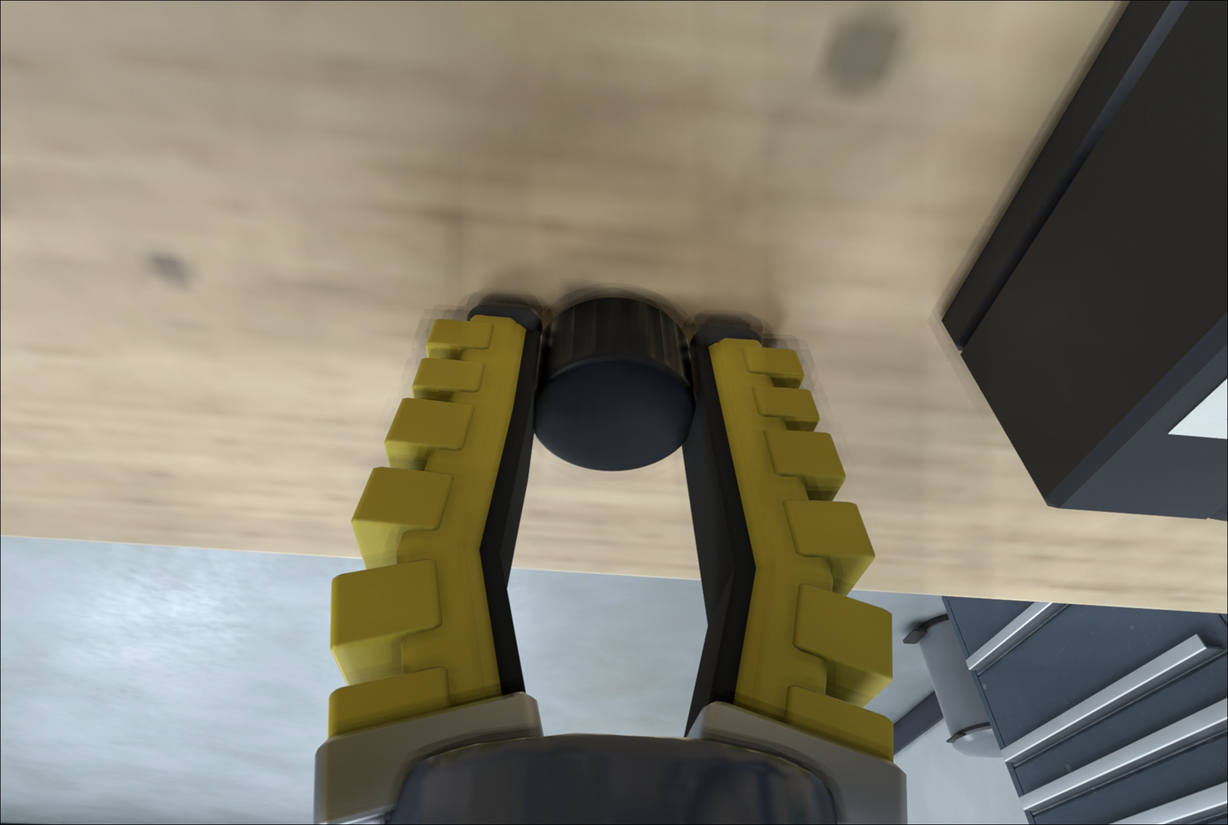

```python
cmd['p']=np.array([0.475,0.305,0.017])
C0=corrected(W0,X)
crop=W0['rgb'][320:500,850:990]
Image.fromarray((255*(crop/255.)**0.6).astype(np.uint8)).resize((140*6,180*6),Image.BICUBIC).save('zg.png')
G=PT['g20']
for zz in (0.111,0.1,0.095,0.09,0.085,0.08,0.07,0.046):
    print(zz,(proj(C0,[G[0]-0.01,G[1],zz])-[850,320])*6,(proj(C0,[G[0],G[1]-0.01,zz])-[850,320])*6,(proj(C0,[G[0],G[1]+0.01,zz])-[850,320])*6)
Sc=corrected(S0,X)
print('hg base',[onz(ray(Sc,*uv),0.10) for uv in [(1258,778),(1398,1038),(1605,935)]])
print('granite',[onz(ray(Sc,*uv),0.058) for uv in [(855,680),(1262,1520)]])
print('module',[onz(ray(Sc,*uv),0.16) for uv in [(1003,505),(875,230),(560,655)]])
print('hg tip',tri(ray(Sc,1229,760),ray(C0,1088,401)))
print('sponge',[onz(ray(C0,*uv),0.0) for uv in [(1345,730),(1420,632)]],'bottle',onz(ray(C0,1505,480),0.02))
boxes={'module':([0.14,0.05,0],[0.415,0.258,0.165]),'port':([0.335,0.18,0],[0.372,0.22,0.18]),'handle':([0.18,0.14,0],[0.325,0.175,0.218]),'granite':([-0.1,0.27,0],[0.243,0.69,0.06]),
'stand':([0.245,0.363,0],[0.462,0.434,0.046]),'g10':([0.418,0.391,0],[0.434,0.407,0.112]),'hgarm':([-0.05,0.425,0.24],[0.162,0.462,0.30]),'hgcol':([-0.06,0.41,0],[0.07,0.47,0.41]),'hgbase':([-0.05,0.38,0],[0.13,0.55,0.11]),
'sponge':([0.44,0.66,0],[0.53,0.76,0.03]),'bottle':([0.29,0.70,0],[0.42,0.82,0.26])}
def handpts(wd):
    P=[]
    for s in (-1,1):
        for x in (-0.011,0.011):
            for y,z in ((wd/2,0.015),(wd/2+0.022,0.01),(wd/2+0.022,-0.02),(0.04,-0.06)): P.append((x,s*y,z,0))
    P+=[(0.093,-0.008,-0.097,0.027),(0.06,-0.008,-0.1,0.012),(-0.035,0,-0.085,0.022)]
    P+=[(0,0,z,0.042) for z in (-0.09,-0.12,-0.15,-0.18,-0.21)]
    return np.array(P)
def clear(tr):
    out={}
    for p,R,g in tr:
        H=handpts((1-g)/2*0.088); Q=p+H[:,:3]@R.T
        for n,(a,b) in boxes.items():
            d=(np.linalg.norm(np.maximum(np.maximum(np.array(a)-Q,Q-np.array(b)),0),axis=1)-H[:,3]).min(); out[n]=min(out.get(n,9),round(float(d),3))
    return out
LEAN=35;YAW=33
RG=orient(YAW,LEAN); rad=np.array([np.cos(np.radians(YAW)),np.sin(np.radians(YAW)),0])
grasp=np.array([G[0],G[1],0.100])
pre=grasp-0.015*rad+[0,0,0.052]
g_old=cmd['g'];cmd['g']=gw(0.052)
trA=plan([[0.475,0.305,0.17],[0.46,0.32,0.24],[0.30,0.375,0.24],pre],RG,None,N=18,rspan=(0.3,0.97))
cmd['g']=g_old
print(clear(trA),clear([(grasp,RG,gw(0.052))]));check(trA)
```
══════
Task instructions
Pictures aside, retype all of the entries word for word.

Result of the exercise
```python
cmd['p']=np.array([0.475,0.305,0.017])
C0=corrected(W0,X)
crop=W0['rgb'][320:500,850:990]
Image.fromarray((255*(crop/255.)**0.6).astype(np.uint8)).resize((140*6,180*6),Image.BICUBIC).save('zg.png')
G=PT['g20']
for zz in (0.111,0.1,0.095,0.09,0.085,0.08,0.07,0.046):
    print(zz,(proj(C0,[G[0]-0.01,G[1],zz])-[850,320])*6,(proj(C0,[G[0],G[1]-0.01,zz])-[850,320])*6,(proj(C0,[G[0],G[1]+0.01,zz])-[850,320])*6)
Sc=corrected(S0,X)
print('hg base',[onz(ray(Sc,*uv),0.10) for uv in [(1258,778),(1398,1038),(1605,935)]])
print('granite',[onz(ray(Sc,*uv),0.058) for uv in [(855,680),(1262,1520)]])
print('module',[onz(ray(Sc,*uv),0.16) for uv in [(1003,505),(875,230),(560,655)]])
print('hg tip',tri(ray(Sc,1229,760),ray(C0,1088,401)))
print('sponge',[onz(ray(C0,*uv),0.0) for uv in [(1345,730),(1420,632)]],'bottle',onz(ray(C0,1505,480),0.02))
boxes={'module':([0.14,0.05,0],[0.415,0.258,0.165]),'port':([0.335,0.18,0],[0.372,0.22,0.18]),'handle':([0.18,0.14,0],[0.325,0.175,0.218]),'granite':([-0.1,0.27,0],[0.243,0.69,0.06]),
'stand':([0.245,0.363,0],[0.462,0.434,0.046]),'g10':([0.418,0.391,0],[0.434,0.407,0.112]),'hgarm':([-0.05,0.425,0.24],[0.162,0.462,0.30]),'hgcol':([-0.06,0.41,0],[0.07,0.47,0.41]),'hgbase':([-0.05,0.38,0],[0.13,0.55,0.11]),
'sponge':([0.44,0.66,0],[0.53,0.76,0.03]),'bottle':([0.29,0.70,0],[0.42,0.82,0.26])}
def handpts(wd):
    P=[]
    for s in (-1,1):
        for x in (-0.011,0.011):
            for y,z in ((wd/2,0.015),(wd/2+0.022,0.01),(wd/2+0.022,-0.02),(0.04,-0.06)): P.append((x,s*y,z,0))
    P+=[(0.093,-0.008,-0.097,0.027),(0.06,-0.008,-0.1,0.012),(-0.035,0,-0.085,0.022)]
    P+=[(0,0,z,0.042) for z in (-0.09,-0.12,-0.15,-0.18,-0.21)]
    return np.array(P)
def clear(tr):
    out={}
    for p,R,g in tr:
        H=handpts((1-g)/2*0.088); Q=p+H[:,:3]@R.T
        for n,(a,b) in boxes.items():
            d=(np.linalg.norm(np.maximum(np.maximum(np.array(a)-Q,Q-np.array(b)),0),axis=1)-H[:,3]).min(); out[n]=min(out.get(n,9),round(float(d),3))
    return out
LEAN=35;YAW=33
RG=orient(YAW,LEAN); rad=np.array([np.cos(np.radians(YAW)),np.sin(np.radians(YAW)),0])
grasp=np.array([G[0],G[1],0.100])
pre=grasp-0.015*rad+[0,0,0.052]
g_old=cmd['g'];cmd['g']=gw(0.052)
trA=plan([[0.475,0.305,0.17],[0.46,0.32,0.24],[0.30,0.375,0.24],pre],RG,None,N=18,rspan=(0.3,0.97))
cmd['g']=g_old
print(clear(trA),clear([(grasp,RG,gw(0.052))]));check(trA)
```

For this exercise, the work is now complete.